Story~ LemonOrange
LemonOrange
Pagi
ini terasa dingin. Embun tak terlihat. Semua biru. Hujan turun dengan derasnya.
Membasahi setiap jengkal bumi ini. Pagi mendung ini telah berhasil melunturkan
semangat pagiku. Dengan lemas ku putar papan tutup menjadi buka. Pandanganku terlihat
sendu dari balik pintu kafe. Suasana pun semakin membiru. Aku bergegas masuk.
Ku putar lagu milik Yoseob “BEAST” –
Caffeine. Suasana semakin biru dan bertambah biru. Ku lanjutkan pekerjaanku.
Membersihkan dan menyiapkan banyak hal untuk kafe “LemonOrange”ku. Hari ini
mungkin kafe akan sepi. Satu dua jam berlalu. Tak ada satu orang pelanggan pun
datang. Hujan pun seolah enggan berhenti menangis.

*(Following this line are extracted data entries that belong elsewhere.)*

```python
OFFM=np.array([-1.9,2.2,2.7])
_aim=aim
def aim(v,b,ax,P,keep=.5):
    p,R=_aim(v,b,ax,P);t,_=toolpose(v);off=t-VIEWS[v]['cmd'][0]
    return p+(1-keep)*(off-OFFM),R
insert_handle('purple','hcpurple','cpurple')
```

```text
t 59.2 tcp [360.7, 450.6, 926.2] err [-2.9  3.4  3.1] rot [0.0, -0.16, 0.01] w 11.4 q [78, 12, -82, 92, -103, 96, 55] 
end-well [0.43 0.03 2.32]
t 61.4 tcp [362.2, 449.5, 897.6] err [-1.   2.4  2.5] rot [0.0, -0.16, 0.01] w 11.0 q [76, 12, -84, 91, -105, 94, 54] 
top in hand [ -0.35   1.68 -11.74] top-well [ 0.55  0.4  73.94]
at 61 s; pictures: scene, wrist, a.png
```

“Maaf! Permisi!”, pintu kafe
terbuka.
“Selamat datang! Ada yang bias ku
bantu?”, tanyaku menghampirinya.
“Maaf! Aku kehujanan. Apa aku bisa
meminta sesuatu yang hangat?”, tanyanya lembut.
“Baiklah, akan ku bawakan secangkir
coklat panas. Silahkan duduk terlebih dahulu!”, jawabku lembut. Ia hanya
mengganguk senang.
Dengan tenang ku buatkan secangkir
coklat panas untuknya. Saat mengantarkan pesanannya, ia terlihat sangat
kedinginan. Ternyata payung kuningnya itu tak cukup melindunginya dari tetesan
hujan.
“Terima kasih!”, katanya senang.
Kasihan. Aku pun bergegas
mengambilkan handuk untuknya.
“Ini! Silahkan! Secangkir coklat
panas ini belum tentu cukup menghangatkanmu. Kau juga harus mengeringkan
tubuhmu.”, ucapku.
“Terima kasih.”, jawabnya dengan
senyuman.
“Iya. Tapi, maaf! Boleh aku
mengatakan sesuatu? Aku belum pernah melihatmu di sekitar sini sebelumnya.”,
ucapku hati – hati.
“Benarkah? Kau tidak mengenaliku?
Kau sama sekali tidak tahu aku?”, tanyanya kaget.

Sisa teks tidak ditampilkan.